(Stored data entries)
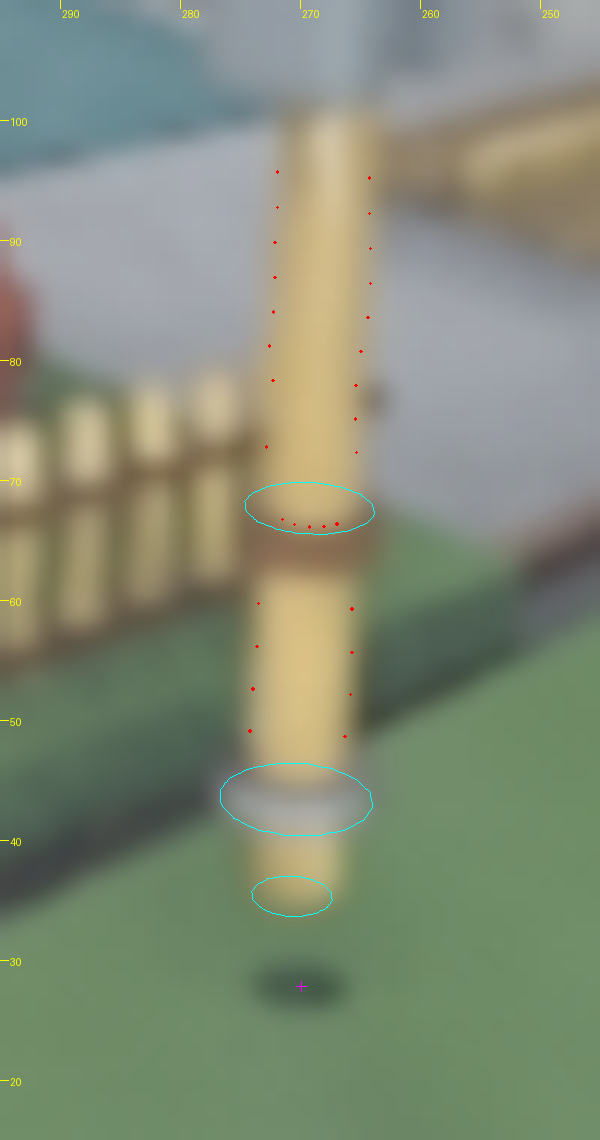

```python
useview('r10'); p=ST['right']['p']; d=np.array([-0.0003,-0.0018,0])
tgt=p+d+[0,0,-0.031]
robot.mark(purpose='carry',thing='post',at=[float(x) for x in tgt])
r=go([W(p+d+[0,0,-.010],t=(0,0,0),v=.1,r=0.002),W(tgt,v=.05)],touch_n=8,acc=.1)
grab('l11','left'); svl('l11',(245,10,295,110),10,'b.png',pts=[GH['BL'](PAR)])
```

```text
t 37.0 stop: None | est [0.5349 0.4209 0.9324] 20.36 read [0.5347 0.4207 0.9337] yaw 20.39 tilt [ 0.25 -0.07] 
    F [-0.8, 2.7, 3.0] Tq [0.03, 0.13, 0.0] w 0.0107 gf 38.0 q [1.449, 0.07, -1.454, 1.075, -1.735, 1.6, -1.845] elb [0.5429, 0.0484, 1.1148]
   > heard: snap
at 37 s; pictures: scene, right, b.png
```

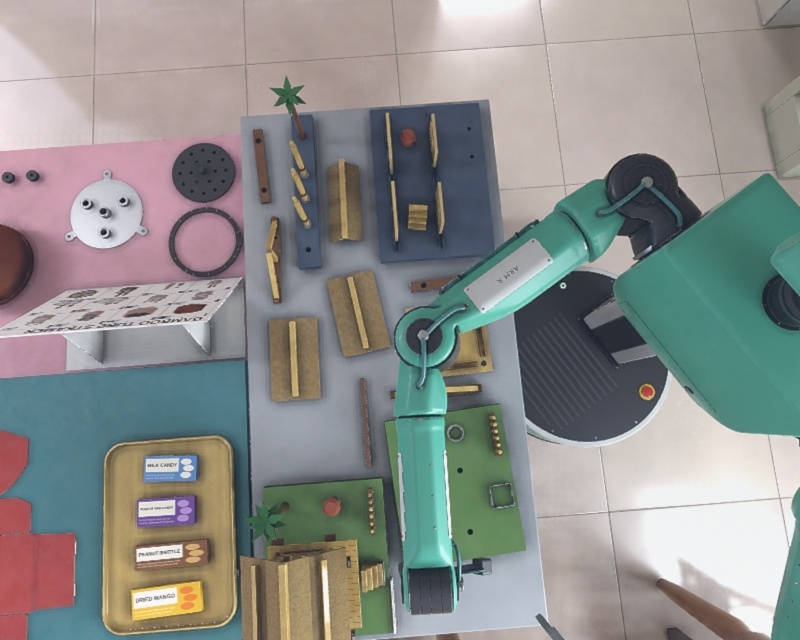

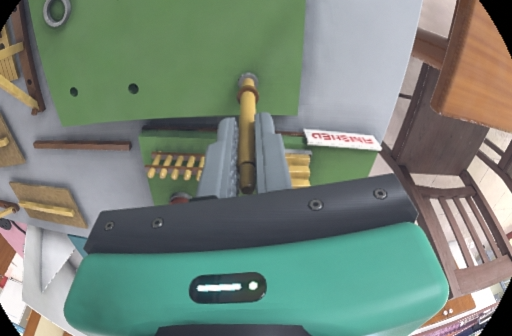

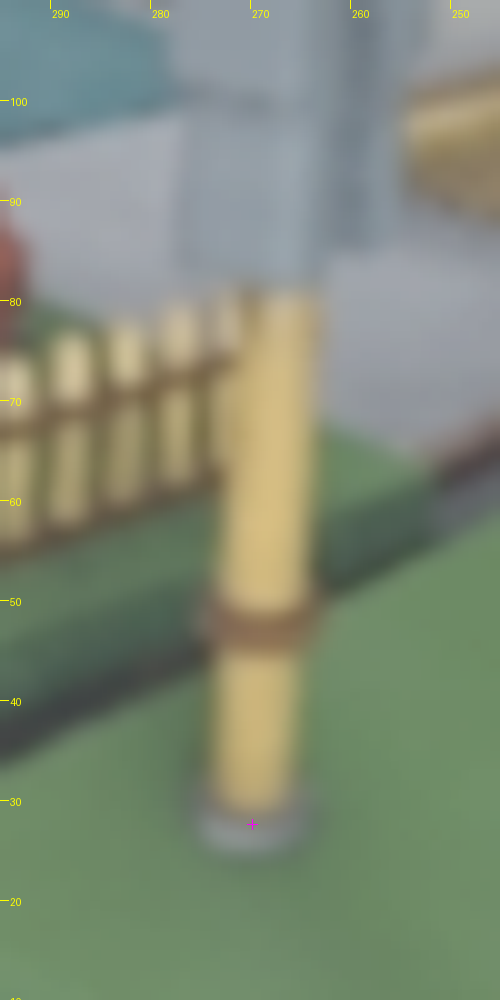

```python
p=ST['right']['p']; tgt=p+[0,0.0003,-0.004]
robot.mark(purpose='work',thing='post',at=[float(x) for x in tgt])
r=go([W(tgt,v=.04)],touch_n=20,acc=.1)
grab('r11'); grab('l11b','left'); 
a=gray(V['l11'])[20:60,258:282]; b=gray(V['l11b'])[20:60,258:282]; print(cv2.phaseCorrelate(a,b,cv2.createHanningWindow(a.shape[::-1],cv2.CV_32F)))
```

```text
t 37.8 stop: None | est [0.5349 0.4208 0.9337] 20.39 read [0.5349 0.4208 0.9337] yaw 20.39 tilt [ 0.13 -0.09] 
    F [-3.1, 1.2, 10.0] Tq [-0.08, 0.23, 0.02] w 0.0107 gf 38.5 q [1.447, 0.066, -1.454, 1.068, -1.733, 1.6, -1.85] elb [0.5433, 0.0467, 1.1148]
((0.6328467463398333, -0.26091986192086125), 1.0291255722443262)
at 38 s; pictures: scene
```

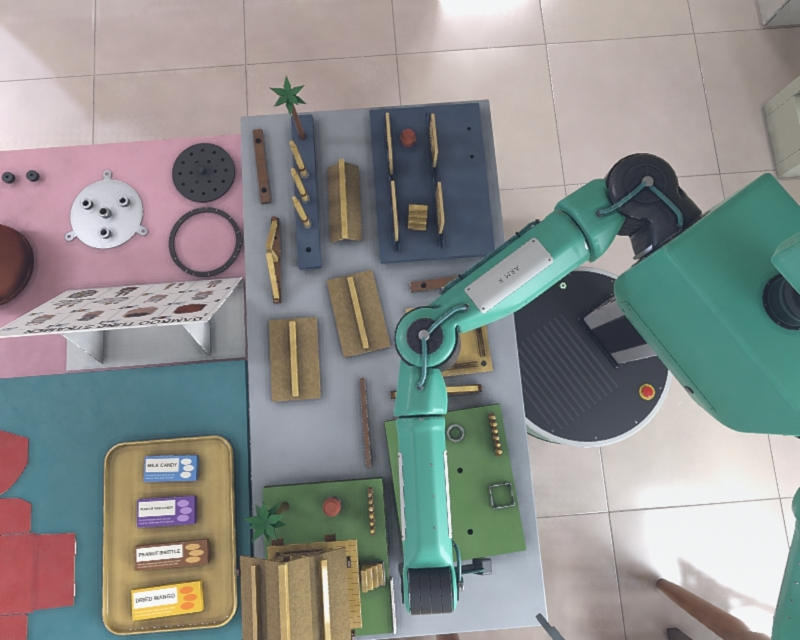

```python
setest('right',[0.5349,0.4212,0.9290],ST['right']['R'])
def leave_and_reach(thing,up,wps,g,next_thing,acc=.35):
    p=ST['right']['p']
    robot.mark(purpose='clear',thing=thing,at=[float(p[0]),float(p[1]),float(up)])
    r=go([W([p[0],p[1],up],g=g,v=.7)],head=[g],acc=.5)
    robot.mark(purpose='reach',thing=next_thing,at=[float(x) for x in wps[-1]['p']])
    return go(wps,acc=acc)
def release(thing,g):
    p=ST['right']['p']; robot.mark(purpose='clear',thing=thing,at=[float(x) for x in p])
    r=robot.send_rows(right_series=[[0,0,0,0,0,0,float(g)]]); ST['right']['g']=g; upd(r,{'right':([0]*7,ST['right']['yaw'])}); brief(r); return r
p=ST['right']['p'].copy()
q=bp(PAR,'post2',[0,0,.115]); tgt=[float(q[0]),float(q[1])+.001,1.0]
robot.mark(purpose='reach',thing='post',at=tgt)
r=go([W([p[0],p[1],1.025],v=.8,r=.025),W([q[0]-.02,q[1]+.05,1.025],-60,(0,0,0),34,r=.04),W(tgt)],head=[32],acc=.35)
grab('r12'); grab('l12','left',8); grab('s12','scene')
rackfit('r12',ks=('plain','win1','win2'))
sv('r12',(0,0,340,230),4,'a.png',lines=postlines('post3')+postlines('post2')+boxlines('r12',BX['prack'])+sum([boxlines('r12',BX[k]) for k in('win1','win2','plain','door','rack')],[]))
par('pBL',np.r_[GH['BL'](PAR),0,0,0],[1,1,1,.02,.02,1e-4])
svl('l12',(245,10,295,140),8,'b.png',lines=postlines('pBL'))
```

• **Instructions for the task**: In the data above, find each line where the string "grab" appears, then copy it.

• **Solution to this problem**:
grab('l11','left'); svl('l11',(245,10,295,110),10,'b.png',pts=[GH['BL'](PAR)])
grab('r11'); grab('l11b','left'); 
grab('r12'); grab('l12','left',8); grab('s12','scene')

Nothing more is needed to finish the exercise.